5. Aux termes de l'article L. 131-5 du code de l'éducation, dans sa version applicable à la décision en litige : " Les personnes responsables d'un enfant soumis à l'obligation scolaire définie à l'article L. 131-1 doivent le faire inscrire dans un établissement d'enseignement public ou privé ou bien, à condition d'y avoir été autorisées par l'autorité de l'Etat compétente en matière d'éducation, lui donner l'instruction en famille (). L'autorisation mentionnée au premier alinéa est accordée pour les motifs suivants, sans que puissent être invoquées d'autres raisons que l'intérêt supérieur de l'enfant : 1° L'état de santé de l'enfant ou son handicap () 4° L'existence d'une situation propre à l'enfant motivant le projet éducatif, sous réserve que les personnes qui en sont responsables justifient de la capacité de la ou des personnes chargées d'instruire l'enfant à assurer l'instruction en famille dans le respect de l'intérêt supérieur de l'enfant.
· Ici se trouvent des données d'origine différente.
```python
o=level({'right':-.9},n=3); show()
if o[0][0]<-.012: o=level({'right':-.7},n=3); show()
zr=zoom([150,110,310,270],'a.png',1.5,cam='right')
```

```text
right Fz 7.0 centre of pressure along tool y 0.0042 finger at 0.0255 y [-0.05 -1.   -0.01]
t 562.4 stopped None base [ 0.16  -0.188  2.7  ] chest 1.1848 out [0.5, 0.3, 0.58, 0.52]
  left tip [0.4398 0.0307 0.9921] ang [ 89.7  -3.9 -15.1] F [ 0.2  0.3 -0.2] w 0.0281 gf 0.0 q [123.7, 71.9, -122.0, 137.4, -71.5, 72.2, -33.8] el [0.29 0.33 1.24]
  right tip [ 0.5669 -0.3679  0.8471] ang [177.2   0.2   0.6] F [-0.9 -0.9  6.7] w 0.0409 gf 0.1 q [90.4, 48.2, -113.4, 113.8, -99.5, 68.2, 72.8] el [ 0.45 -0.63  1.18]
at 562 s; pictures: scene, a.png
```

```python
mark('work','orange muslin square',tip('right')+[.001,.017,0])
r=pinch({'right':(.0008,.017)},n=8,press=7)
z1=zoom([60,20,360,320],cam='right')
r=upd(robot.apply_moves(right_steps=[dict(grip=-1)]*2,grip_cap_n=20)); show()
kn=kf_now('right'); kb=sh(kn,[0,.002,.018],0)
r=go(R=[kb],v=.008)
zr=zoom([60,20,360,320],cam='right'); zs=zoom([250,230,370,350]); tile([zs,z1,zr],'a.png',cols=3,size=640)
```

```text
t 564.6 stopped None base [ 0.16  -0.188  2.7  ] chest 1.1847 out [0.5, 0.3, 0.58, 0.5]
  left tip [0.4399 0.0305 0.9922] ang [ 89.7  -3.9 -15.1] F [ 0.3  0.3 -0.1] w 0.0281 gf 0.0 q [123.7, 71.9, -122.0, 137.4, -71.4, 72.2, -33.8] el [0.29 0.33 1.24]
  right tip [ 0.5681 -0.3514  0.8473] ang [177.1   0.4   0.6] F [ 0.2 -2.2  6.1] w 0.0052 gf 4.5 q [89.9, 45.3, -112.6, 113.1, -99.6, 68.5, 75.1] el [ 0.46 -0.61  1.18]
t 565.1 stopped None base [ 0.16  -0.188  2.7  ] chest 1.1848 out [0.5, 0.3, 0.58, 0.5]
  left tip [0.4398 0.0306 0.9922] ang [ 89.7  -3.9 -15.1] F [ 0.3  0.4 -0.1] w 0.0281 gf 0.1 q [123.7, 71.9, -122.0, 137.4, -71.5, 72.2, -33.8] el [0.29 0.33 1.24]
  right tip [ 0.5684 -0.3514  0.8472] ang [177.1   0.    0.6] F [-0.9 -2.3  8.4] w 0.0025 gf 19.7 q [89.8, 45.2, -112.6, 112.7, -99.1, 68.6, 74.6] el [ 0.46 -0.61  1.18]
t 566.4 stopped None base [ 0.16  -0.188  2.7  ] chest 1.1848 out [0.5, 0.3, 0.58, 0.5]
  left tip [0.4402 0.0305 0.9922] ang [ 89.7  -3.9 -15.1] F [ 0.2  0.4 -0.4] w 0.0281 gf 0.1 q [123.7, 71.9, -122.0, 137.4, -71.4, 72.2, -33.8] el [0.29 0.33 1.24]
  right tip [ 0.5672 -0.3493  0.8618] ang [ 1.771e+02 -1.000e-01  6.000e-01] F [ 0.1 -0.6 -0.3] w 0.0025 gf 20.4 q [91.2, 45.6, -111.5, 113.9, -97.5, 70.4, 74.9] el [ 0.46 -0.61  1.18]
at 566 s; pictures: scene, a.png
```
Dans ce cas, la demande d'autorisation comporte une présentation écrite du projet éducatif, l'engagement d'assurer cette instruction majoritairement en langue française ainsi que les pièces justifiant de la capacité à assurer l'instruction en famille. L'autorisation mentionnée au premier alinéa est accordée pour une durée qui ne peut excéder l'année scolaire. Elle peut être accordée pour une durée supérieure lorsqu'elle est justifiée par l'un des motifs prévus au 1°. Un décret en Conseil d'Etat précise les modalités de délivrance de cette autorisation (). La décision de refus d'autorisation fait l'objet d'un recours administratif préalable auprès d'une commission présidée par le recteur d'académie, dans des conditions fixées par décret () ".

6. Aux termes de l'article D. 131-11-10 du même code, dans sa version applicable aux demandes d'autorisation présentées au titre de l'année scolaire 2022-2023 : " Toute décision de refus d'autorisation d'instruction dans la famille peut être contestée dans un délai de quinze jours à compter de sa notification écrite par les personnes responsables de l'enfant auprès d'une commission présidée par le recteur d'académie ". Aux termes de l'article R. 131-11-5 du même code : " Lorsque la demande d'autorisation est motivée par l'existence d'une situation propre à l'enfant motivant le projet éducatif, elle comprend : 1° Une présentation écrite du projet éducatif comportant les éléments essentiels de l'enseignement et de la pédagogie adaptés aux capacités et au rythme d'apprentissage de l'enfant, à savoir notamment : a) Une description de la démarche et des méthodes pédagogiques mises en œuvre pour permettre à l'enfant d'acquérir les connaissances et les compétences dans chaque domaine de formation du socle commun de connaissances, de compétences et de culture ; b) Les ressources et supports éducatifs utilisés ; c) L'organisation du temps de l'enfant (rythme et durée des activités) ; d) Le cas échéant, l'identité de tout organisme d'enseignement à distance participant aux apprentissages de l'enfant et une description de la teneur de sa contribution ; 2° Toutes pièces utiles justifiant de la disponibilité de la ou des personnes chargées d'instruire l'enfant ; 3° Une copie du diplôme du baccalauréat ou de son équivalent de la personne chargée d'instruire l'enfant. Le directeur académique des services de l'éducation nationale peut autoriser une personne pourvue d'un titre ou diplôme étranger à assurer l'instruction dans la famille, si ce titre ou diplôme étranger est comparable à un diplôme de niveau 4 du cadre national des certifications professionnelles ; 4° Une déclaration sur l'honneur de la ou des personnes chargées d'instruire l'enfant d'assurer cette instruction majoritairement en langue française ".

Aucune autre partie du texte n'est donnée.